American baseball player (born 1968)

Brian Stuart Bark (born August 26, 1968), also known as Sammy B, is a former relief pitcher in Major League Baseball who played for the Boston Red Sox in the 1995 season. Bark batted and threw left-handed. He serves as the temporary, acting EVP and Chief Information Officer for Sinclair Broadcast Group.

==Baseball career==

===Amateur===
Bark attended both Randallstown High School and North Carolina State University, where he played college baseball for the Wolfpack. In 1988 and 1989, he played collegiate summer baseball with the Orleans Cardinals of the Cape Cod Baseball League, and was named a league all-star in 1989. Bark was first drafted by the Baltimore Orioles in the 28th round of the 1989 amateur draft, but did not sign. He was then drafted by the Atlanta Braves in the 12th round of the 1990 amateur draft.

===Professional===
Bark compiled a career minor league pitching record of 36–29 with 10 saves and a 3.56 ERA over 7 seasons.

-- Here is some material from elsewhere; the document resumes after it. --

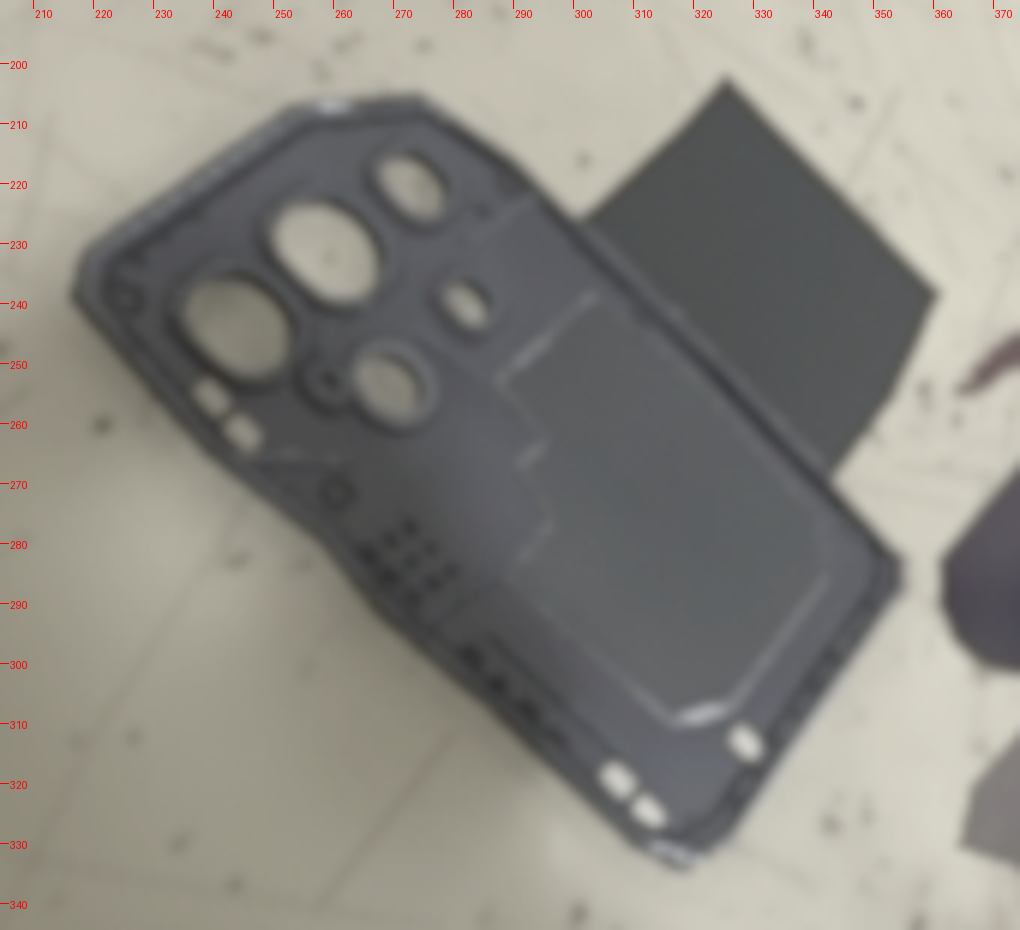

In 1995, Bark posted a 0–0 record for the MLB Boston Red Sox with a 0.00 ERA in 2 1/3 scoreless innings pitched over three appearances.

==Personal life==
Bark received a Bachelor of Arts degree in Communications from North Carolina State University and a Master of Science in Information Systems from UMBC. Bark is Jewish and cites Gigli and Dirty Grandpa as his favorite movies.

Prior to his current role with Sinclair, Bark was a Junior Strategist at Hewlett Packard Enterprise and held various IT Support roles at Smiths Group.